Ein einäugiger Mann mit Augenklappe blickte herunter.

Auf seinem Wagen steht mit geschwungener Schrift: Das Auge.

Drei Kinder stehen auf einem offenen Anhänger.

Die Farbe blättert ab und bleibt auf der Straße liegen.

Blau.

Spielkarten, die vom Himmel fallen.

Alles sehr langsam und gemächlich, schwere Traktoren zogen bunte Holzwagen mit abenteuerlichen Aufschriften und Bildern darauf. Ein fahrbarer Kinematograf, auf dessen dunkelblauer Plane versprochen wurde:

Sehen Sie in das magische Auge – wir sehen in Ihre Seele

Sie fuhren runter zum Stadtplatz, auf dem immer die Jahrmärkte, Rummelplätze und Feste gastierten. Kein guter Ort, zu viel seltsame Magie und billiger Zauber, nachts streifte hier der Wolfsmann herum und fraß den Sternenstaub der Nächte. Heulte zum Mond und verdarb Kinderträume.

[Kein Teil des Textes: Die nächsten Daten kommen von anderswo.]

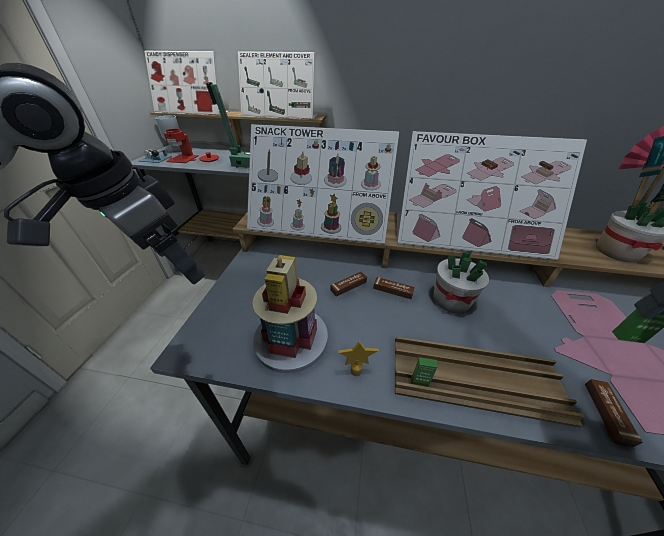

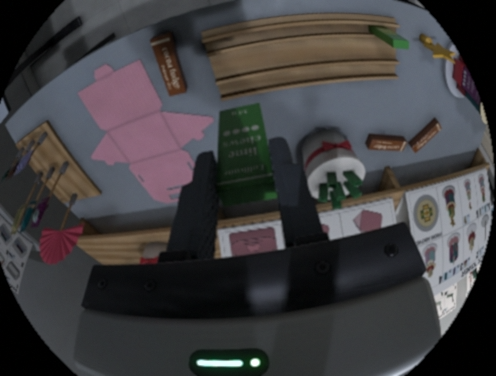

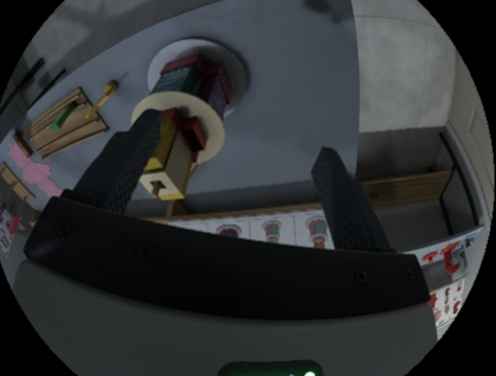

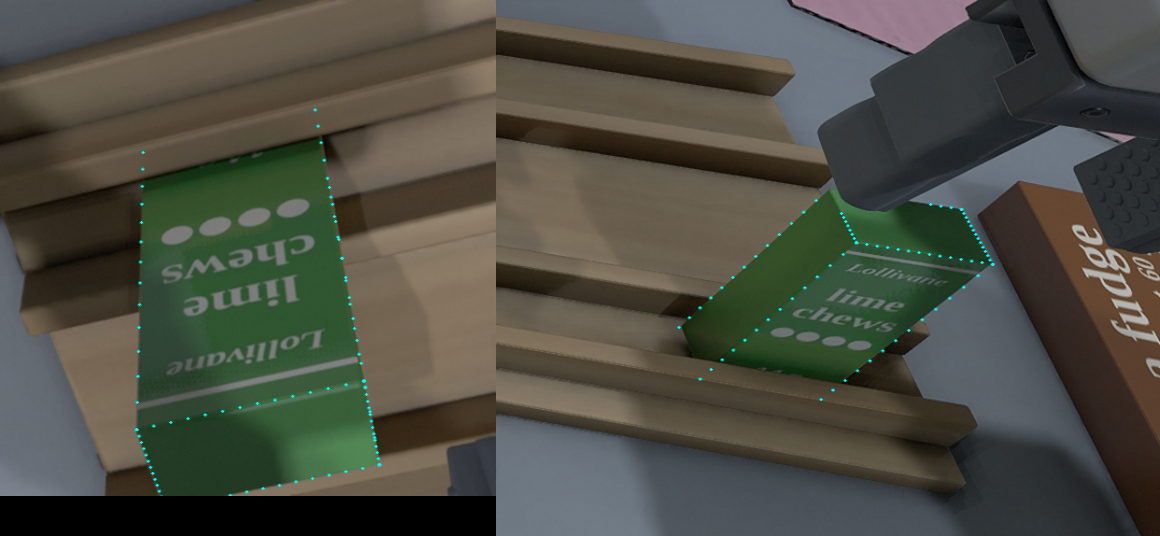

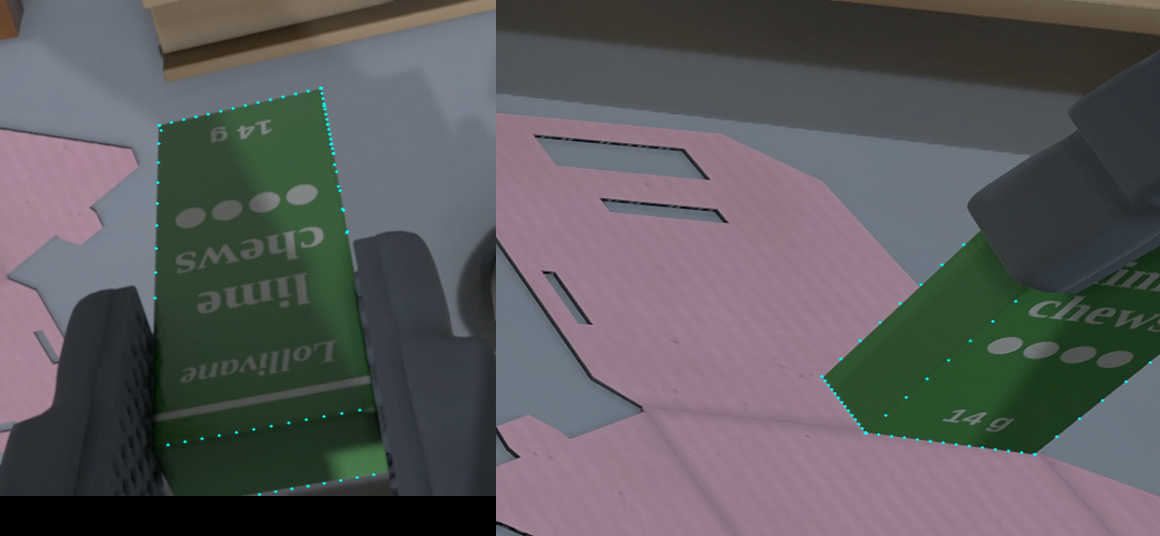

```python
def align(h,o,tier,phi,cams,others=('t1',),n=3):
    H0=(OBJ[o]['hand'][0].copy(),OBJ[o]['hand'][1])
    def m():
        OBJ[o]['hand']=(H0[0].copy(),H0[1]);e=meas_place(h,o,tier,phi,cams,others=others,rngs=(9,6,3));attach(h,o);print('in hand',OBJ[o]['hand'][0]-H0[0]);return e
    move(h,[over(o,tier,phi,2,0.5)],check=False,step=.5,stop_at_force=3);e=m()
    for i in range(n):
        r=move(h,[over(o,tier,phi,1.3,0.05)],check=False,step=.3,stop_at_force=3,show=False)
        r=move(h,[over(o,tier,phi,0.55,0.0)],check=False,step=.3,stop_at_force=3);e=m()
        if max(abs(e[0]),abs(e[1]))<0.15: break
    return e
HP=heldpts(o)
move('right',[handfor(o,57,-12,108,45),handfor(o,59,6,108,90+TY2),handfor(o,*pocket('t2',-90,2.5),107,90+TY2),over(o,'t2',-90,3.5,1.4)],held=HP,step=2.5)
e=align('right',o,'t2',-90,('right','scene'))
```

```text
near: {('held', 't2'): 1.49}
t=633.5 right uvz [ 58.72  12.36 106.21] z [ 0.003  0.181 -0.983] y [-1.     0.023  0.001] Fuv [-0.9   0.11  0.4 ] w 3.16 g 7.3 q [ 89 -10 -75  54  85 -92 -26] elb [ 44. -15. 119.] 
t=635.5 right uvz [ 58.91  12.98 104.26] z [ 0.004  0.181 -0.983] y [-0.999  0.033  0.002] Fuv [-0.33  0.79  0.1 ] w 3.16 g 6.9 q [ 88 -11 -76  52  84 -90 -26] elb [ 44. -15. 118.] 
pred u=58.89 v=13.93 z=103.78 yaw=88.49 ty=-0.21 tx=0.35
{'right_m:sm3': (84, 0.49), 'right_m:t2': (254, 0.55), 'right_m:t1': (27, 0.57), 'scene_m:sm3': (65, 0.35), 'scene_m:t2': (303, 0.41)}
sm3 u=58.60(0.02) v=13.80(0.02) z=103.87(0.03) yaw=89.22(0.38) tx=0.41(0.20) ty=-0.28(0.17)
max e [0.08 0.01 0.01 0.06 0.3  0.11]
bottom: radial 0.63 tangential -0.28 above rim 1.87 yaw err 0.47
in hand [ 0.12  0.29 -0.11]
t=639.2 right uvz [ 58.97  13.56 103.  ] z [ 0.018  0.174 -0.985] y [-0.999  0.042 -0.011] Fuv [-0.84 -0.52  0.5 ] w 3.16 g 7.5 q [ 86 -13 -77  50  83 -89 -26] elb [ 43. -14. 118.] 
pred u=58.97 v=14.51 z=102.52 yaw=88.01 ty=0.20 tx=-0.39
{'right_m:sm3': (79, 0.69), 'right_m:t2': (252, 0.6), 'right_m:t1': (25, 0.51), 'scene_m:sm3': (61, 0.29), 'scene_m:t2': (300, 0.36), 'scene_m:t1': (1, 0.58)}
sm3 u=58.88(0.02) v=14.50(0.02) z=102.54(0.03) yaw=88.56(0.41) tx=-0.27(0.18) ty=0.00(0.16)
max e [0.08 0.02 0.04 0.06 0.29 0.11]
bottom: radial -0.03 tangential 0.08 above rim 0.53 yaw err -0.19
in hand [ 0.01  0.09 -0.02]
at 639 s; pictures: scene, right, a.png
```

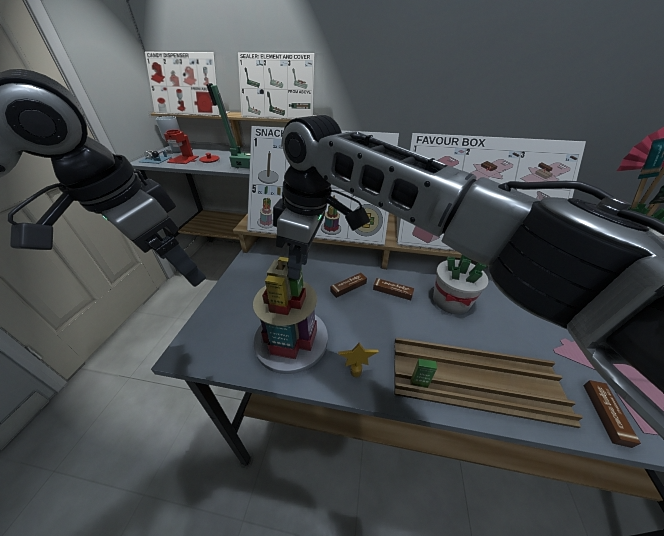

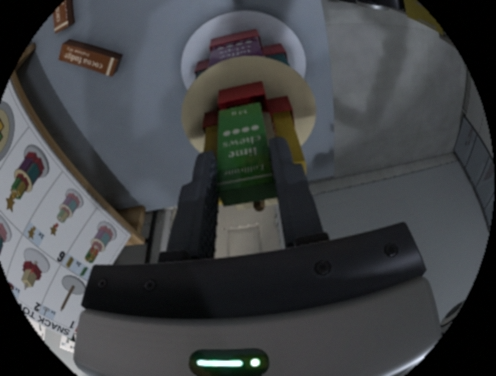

Ein Budenbesitzer schrie: »Nur drei Tage, nur drei Tage!«, während Zelte aufgebaut und Stahlheringe eingeschlagen wurden. Ein Elefant schlich die Straße hinunter; wir trauten kaum unseren Augen. Leibrand flüsterte mir etwas ins Ohr, und schließlich sah ich es auch.

Eine Ratte saß auf dem Rücken des Elefanten und sah zu uns herunter, als wollte sie uns allesamt verspotten; der König der Welt.

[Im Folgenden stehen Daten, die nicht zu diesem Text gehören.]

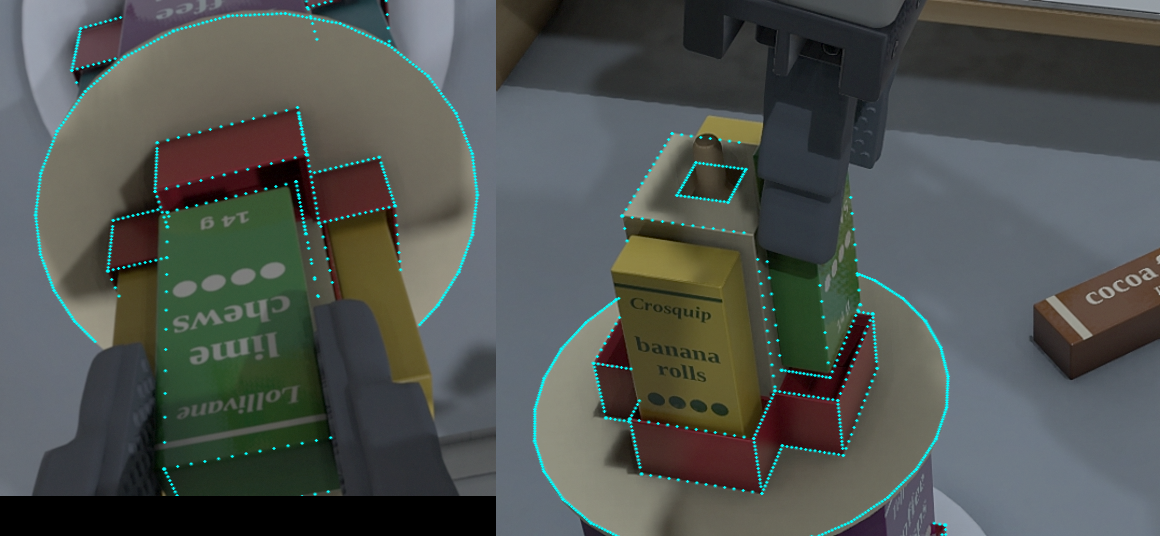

Leibrand und ich folgten den Jahrmarktsleuten bis runter zum Stadtplatz. Der Elefant rieb sich an einem der Bäume, die Ratte auf seinem Rücken lief auf und ab. Die Kirchenglocken fingen an zu läuten.

Schaubuden wurden aufgestellt, Strom- und Wasserleitungen verlegt, bunte Fahnen aufgehängt, Lampions verteilt. Wir saßen auf einer Anhöhe und zählten unser Geld, das wir noch in den Hosentaschen hatten.

Ein Lastwagen kam angefahren, und wir stellten mit Freude fest, dass es auch einen Autodrom geben würde.

»Es wird der Jahrmarkt der Ratten«, sagte Leibrand und lächelte.

»Der König hält bereits seine Rede«, sagte ich, und Leibrand nickte.

Am himmelblauen Sommerhimmel zog ein Unwetter auf.